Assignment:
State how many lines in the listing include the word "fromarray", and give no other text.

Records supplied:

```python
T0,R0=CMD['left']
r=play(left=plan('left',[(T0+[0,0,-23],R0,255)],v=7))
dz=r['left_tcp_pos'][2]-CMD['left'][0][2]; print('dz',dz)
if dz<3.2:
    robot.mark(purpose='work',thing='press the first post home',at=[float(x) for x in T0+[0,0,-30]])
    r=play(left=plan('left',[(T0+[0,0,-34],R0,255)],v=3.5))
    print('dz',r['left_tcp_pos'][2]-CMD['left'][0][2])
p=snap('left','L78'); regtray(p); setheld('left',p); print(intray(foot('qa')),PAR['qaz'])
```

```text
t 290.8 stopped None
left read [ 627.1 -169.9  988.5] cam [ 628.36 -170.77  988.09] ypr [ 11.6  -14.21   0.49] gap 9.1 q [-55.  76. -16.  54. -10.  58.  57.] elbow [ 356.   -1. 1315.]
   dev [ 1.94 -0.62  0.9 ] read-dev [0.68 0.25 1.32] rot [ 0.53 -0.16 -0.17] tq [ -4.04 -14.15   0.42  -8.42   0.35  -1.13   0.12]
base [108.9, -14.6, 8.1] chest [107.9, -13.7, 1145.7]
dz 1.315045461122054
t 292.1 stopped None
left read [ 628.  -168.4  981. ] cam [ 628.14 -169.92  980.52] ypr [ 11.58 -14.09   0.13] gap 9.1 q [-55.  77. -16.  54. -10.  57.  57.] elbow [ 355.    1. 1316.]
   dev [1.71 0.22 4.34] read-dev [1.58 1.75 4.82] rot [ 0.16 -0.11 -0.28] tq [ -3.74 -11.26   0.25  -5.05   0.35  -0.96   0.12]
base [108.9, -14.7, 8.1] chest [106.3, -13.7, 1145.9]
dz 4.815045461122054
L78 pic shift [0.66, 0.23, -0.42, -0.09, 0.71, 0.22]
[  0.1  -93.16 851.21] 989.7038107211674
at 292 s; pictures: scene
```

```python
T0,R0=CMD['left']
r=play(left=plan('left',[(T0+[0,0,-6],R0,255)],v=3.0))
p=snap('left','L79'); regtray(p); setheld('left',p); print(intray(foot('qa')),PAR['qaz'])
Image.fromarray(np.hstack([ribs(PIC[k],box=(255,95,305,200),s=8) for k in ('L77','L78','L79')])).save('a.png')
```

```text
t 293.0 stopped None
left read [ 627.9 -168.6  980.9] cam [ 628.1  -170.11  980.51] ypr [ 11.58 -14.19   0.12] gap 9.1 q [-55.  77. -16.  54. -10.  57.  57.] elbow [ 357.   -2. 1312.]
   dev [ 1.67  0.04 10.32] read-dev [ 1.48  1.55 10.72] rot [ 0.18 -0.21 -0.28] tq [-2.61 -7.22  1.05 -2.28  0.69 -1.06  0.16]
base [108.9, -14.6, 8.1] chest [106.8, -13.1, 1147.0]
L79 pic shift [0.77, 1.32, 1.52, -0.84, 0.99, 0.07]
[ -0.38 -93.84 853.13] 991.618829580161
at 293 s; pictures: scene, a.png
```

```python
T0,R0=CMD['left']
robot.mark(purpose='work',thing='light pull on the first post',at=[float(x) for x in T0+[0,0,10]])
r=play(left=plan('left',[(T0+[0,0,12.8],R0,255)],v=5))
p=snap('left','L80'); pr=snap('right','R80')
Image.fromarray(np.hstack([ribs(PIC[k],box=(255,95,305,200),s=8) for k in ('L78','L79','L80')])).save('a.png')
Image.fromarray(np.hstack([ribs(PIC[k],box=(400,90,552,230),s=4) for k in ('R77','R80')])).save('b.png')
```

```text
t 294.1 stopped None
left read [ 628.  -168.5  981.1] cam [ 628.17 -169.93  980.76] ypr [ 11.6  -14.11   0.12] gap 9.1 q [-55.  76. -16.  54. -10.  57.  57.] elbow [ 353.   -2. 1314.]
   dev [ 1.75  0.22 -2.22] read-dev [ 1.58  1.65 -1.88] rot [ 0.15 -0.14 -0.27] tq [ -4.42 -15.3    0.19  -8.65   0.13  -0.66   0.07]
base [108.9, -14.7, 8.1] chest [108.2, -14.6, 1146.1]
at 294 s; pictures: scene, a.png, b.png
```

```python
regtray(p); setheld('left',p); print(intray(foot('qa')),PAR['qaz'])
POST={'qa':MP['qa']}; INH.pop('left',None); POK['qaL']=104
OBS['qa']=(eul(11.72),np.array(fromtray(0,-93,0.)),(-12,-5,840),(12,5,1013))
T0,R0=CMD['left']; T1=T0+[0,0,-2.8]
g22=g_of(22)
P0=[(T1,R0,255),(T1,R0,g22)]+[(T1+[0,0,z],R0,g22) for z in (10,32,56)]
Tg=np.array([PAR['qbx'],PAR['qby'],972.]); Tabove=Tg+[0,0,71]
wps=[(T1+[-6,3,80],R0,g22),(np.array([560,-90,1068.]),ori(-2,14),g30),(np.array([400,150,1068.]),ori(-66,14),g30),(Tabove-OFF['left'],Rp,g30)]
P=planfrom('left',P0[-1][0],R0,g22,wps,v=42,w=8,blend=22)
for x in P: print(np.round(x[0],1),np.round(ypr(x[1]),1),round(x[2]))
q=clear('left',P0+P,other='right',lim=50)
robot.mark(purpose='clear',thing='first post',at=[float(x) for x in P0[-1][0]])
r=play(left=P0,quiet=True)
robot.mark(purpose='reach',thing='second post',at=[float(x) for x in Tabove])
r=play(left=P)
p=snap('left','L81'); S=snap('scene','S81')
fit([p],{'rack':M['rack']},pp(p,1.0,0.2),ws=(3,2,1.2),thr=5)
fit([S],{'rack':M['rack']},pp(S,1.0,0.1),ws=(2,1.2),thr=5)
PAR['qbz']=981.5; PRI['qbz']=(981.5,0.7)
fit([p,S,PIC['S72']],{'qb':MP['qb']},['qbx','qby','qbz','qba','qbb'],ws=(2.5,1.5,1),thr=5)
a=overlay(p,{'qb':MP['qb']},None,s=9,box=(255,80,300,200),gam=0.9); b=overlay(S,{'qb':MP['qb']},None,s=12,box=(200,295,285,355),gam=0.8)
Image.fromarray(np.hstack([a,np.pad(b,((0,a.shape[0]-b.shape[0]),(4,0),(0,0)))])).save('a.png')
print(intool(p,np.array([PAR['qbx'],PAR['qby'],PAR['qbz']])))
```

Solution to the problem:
4